Ari stared at her laptop as if she could will it into activity by the force of her mind. It was open to her email account: no new messages. She clicked over to her Sent folder. There was the email she’d sent to Lynn an eternity ago. No reply.
The last time Ari had seen her, at least as far as she could remember,
was after the discovery at the grove, those dismal, silent walks to and from school on the Wednesday and Thursday. Lynn had been so devastated, and then so angry. They’d argued about the town and the people who lived in it. And then Lynn had stormed off.
Had Lynn just checked out? Had she become so disgusted by everyone who lived in Dempsey Hollow that she’d detached? And did that mean from Ari too? Ari should have been there for her.
They’d only ever had two or three bad fights. And those had all occurred when they had been much younger, but Ari remembered that this was what Lynn did. She took some time to cool off. Was that what was going on now?
Less than two days since Ari’s world fell apart. How short that seemed. And somehow also interminable.
She’d checked the news online, although she was sure her parents would have shielded her from it if they could. Dempsey Hollow resident found dead under suspicious circumstances. Evidence of illegal drugs. Suspect in custody. Local teenage girl with head injury discovered near the scene. Identity withheld.
Identity withheld. She barely knew who she was anymore. Lynn knew her better than anyone; Lynn would be able to remind her who she was. Not this person blindly going through the motions, this girl who couldn’t remember how the hell she even ended up out there, at the cabin. She noticed that there was no mention of Stroud.

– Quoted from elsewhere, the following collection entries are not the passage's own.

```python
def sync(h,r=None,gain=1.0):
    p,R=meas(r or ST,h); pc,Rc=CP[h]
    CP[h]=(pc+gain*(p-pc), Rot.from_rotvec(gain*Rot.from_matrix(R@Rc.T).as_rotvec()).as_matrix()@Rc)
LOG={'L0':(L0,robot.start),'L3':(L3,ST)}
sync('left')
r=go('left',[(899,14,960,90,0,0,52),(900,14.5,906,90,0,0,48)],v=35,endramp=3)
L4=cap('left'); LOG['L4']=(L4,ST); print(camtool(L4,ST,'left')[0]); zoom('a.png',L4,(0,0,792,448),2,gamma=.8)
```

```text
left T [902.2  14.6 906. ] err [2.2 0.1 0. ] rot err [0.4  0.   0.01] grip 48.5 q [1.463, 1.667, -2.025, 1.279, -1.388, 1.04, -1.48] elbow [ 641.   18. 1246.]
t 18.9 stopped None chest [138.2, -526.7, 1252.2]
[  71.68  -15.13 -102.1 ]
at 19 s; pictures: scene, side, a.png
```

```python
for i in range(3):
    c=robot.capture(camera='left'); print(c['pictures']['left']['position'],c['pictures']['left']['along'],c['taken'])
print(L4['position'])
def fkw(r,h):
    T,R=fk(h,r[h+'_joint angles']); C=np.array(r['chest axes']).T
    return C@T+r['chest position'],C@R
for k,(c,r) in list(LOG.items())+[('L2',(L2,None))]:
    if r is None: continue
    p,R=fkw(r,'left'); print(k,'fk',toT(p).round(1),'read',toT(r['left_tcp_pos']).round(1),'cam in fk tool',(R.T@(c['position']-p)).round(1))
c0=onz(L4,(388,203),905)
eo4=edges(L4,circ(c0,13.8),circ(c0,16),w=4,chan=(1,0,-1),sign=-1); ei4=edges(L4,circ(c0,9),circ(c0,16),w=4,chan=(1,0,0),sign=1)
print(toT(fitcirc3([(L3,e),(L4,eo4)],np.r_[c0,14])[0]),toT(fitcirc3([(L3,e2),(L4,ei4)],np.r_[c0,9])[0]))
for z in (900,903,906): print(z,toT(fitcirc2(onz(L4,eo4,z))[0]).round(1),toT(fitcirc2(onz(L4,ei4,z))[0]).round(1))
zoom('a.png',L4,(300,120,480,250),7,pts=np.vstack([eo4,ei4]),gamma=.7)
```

She looked at the clock: 7:54 a.m. She was startled by a sudden surge of anger. Mrs. Lubnick had spoken to her mother. The story was on the freaking web! There was no way Lynn didn’t know what had happened. What the fuck?! Ari would never treat her this way. She slammed her laptop closed and stood up. She was going over to Lynn’s. Once she got things clear in her own head—with Lynn’s help—she’d fill her parents in.
Although…she paused and replayed the conversation she’d had with her mom last night.
“Your father and I have been talking,” her mother had said, sitting down next to her on the bed. “We wondered if perhaps you might want to speak to someone. Someone professional. Captain Rourke strongly recommended it.”